I’ve attempted to write this for over a week but now that Joe Lunardi has put out his most ridiculous column in a long time, I figured now I need to pick up the pace.
The following is an up to date ranking of college basketball’s elite, based on a method started by VegasWatch here. The method is simple, really. Using KenPom ratings, compare how other teams’ would have fared by playing Team X’s schedule. Today, I’m going to hit on a few of the big outliers compared to Lunardi’s current bracket, and, barring laziness, give updates every few days after big wins/losses.

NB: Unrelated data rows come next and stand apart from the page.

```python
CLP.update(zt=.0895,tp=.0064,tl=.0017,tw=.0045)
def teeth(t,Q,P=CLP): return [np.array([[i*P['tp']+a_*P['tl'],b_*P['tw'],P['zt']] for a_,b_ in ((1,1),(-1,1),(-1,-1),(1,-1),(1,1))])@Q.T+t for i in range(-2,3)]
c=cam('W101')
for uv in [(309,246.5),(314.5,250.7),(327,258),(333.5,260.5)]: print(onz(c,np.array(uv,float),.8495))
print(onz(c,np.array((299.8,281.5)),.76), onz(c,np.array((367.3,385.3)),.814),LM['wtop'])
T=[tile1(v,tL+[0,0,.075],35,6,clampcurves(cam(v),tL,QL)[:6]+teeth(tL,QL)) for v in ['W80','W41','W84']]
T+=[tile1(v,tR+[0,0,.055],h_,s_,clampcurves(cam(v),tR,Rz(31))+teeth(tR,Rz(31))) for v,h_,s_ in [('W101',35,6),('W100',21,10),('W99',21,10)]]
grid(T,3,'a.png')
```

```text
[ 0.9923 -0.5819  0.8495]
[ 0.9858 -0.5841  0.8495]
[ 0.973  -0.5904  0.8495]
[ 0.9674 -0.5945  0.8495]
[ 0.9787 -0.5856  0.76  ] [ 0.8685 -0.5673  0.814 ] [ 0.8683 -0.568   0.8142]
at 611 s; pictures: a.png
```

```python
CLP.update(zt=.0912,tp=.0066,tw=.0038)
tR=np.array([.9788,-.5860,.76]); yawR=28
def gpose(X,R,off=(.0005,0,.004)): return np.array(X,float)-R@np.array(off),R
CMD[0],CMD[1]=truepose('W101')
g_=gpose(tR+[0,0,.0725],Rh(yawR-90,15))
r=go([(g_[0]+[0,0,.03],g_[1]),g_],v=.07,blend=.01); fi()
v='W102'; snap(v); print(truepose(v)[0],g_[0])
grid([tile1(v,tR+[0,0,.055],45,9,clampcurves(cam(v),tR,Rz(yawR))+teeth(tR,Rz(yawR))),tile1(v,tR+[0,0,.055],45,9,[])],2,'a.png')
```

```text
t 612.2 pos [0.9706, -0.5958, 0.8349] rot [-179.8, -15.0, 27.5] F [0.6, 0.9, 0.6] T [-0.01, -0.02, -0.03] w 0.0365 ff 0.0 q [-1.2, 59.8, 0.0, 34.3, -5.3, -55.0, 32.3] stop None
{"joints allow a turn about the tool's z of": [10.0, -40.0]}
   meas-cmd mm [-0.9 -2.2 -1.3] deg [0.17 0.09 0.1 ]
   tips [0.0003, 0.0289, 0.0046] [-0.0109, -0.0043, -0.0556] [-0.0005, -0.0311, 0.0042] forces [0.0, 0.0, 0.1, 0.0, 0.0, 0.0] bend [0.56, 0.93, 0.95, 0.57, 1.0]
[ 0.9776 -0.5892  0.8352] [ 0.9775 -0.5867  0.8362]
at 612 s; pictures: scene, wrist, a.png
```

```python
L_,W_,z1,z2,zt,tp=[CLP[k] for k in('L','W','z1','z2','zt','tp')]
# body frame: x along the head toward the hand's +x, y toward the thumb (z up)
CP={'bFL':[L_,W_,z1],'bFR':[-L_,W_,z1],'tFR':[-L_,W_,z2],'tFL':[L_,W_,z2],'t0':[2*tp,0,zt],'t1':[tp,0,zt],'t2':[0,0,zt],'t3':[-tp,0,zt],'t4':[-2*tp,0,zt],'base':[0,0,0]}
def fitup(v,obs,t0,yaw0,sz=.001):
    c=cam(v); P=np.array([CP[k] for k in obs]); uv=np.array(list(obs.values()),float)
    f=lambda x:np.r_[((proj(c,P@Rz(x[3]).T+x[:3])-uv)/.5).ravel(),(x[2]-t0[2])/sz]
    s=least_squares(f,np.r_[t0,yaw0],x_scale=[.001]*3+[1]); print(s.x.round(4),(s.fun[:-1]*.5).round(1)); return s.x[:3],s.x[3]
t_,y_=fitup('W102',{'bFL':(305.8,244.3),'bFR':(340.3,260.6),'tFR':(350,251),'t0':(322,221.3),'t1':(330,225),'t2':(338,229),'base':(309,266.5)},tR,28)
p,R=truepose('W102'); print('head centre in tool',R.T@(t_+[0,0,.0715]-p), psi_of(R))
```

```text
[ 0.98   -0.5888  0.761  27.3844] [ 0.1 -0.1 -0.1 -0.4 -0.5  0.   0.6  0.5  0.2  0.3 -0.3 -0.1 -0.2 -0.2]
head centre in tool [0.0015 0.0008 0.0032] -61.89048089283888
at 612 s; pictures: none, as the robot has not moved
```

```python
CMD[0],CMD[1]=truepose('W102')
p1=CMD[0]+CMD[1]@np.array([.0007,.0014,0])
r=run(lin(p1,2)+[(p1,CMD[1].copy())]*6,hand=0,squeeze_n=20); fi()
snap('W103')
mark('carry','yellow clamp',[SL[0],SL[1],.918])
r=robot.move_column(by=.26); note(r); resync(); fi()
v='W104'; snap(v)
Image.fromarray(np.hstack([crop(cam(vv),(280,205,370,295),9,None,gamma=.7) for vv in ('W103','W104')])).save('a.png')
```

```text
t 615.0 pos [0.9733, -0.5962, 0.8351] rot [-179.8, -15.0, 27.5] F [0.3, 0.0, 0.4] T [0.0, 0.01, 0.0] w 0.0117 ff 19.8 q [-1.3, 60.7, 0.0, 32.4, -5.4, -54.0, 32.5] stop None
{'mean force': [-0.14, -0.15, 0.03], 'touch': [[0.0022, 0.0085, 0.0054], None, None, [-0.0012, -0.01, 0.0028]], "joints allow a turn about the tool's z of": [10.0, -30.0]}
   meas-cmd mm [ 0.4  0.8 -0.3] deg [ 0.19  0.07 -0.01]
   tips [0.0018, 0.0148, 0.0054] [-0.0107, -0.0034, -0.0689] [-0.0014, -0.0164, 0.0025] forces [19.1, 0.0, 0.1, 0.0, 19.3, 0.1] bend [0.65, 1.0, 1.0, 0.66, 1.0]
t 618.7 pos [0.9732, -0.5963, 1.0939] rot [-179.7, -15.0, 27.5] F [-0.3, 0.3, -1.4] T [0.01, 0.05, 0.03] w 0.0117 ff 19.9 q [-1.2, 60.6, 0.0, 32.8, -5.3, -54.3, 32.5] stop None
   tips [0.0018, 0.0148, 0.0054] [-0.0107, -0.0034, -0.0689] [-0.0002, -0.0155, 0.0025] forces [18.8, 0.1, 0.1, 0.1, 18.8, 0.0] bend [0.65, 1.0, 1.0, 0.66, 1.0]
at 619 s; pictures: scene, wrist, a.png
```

OK, let me go over the columns, as there’s a lot of information in that graphic. c(W%) and f(W%) represent the team on the left’s current winning percentage (absent games against non-D1 opponents) and what their winning percentage is expected to be at the end of the regular season based on KenPom ratings. Pyth is the team’s current pythagorean rating, per KenPom. Now, we get into the basis of the method. c(SOS) is average difference in win percentage from the baseline teams (UCLA, Iowa, Oklahoma St, Villanova, Pittsburgh & Wichita St) and the actual win percentage from the team on the left. Note, that those 6 teams listed are completely arbitrary. They can be changed, but the general path of the data will remain the same.
So, if those 6 teams were to play Arizona’s schedule, we would expect their win% to be .814. Since Arizona’s is currently 1.000, we take the difference and end up with the Curr. Diff. column, in this case .186. This entire exercise has been done for all the teams with seeds 1-12 in the current Lunardi bracket, along with some bubble teams.
The f(SOS) and End. Diff. columns are the same method, only it’s projecting through season’s end. I think this is the best way to look at potential seeding, as this paints the picture of how we would expect this method to look in 6 weeks. I probably did a horrible job explaining this, but whatever. Head to the VegasWatch link at the top and search his archives. He probably explains it better than I did.
The first team I want to look at is Lunardi’s current darling, Kansas. Lunardi has the Jayhawks as a one seed, and proceeded to write an article today explaining that. His logic (that their schedule has been super hard) is completely ignoring the fact that they already have 4 losses. In order for Kansas to end up as a one seed, you need to use some pretty optimistic projections for the rest of Kansas’ season. Luckily, I’m using some reasonable projections instead. I have Kansas ranked #10 when projecting through the end of the season. (Note: end of season is just that. This does not factor in the conference tournament.)
Yes, Kansas has played an incredibly difficult schedule. The hardest of all the teams I am tracking, in fact. But just because you have played a difficult schedule does not mean the results of the games shouldn’t matter. With his method, if you played 20 road games against the 20 best teams in college basketball and lost them all, you would have 40 “Winning Points” and would be a 1 seed in the NCAA Tournament. Right.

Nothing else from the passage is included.